T.C. Boyles Terranauten

t.c. boyle, die terranauten, rezension, hanser, günter keil, literaturblogNanu? Wo ist nur T.C. Boyles geschliffene Ironie geblieben, sein gehobener Zynismus? In seinem neuen, heute veröffentlichten Werk „Die Terranauten“ (Hanser) sucht man seine bevorzugten sprachlichen Stilmittel nahezu vergeblich. Das hat natürlich einen Grund, nein, besser: drei Gründe: Boyle erzählt seine Geschichte aus den Perspektiven von drei Wissenschaftlern. Sie gehören zur Crew der „E2“, eines größenwahnsinnigen Experiments in der Wüste Arizonas. Zwei Jahre lang leben acht Experten in einem geschlossenen Ökosystem unter einer Glaskuppel. Freiwillig. Unter Beobachtung der Öffentlichkeit. Wie in der Realität – „Biosphäre“ hieß Anfang der 1990-er tatsächlich ein ähnliches Projekt, auf das sich Boyle bezieht. 

Das war wirklich eine neue Welt.

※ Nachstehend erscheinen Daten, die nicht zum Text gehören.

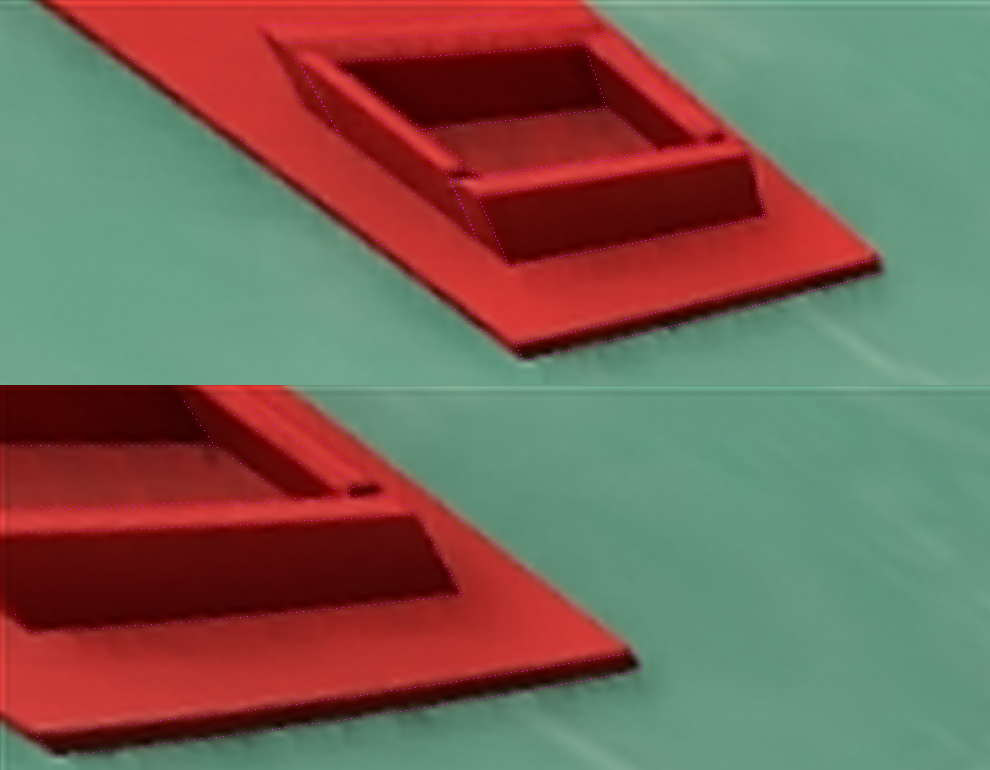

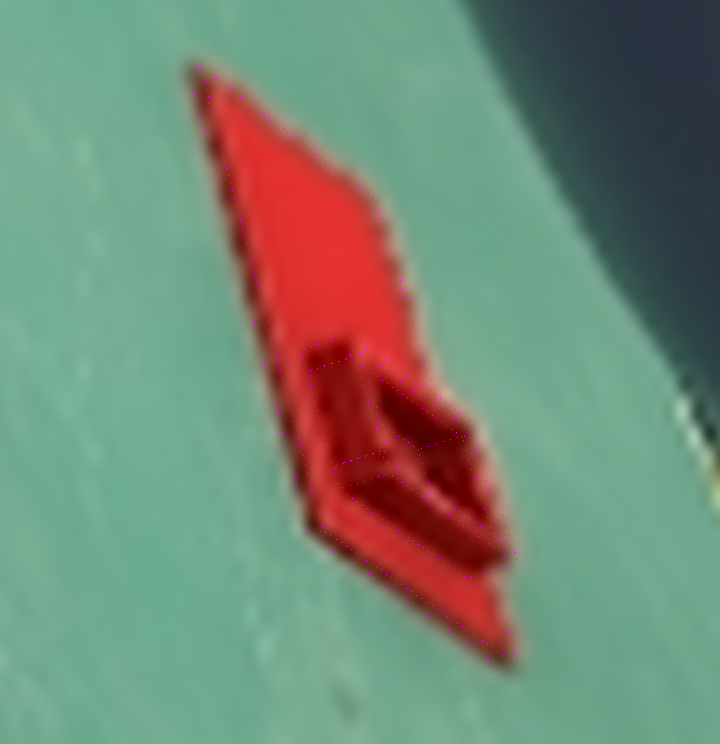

Und jetzt war ich drinnen, und es gab keinen Weg zurück.“ schreibt die Nutztierwärterin Dawn Chapman, eine der Auserwählten. Sie hofft auf neuartige wissenschaftliche Erkenntnisse und eine spannende Zeit. Doch das ambitionierte Projekt mündet in Missgunst, Intrigen, Streit und Chaos. T.C. Boyle konzentriert sich allein auf seine drei Protagonisten, lässt sie selbst von ihrem Alltag in „E2“ erzählen. Das macht sein Drama zwar authentisch und eindringlich – die Ironie und den Zynismus des großen Meisters habe ich dennoch vermisst. Beim nächsten Mal bitte wieder mehr davon, Mr. Boyle!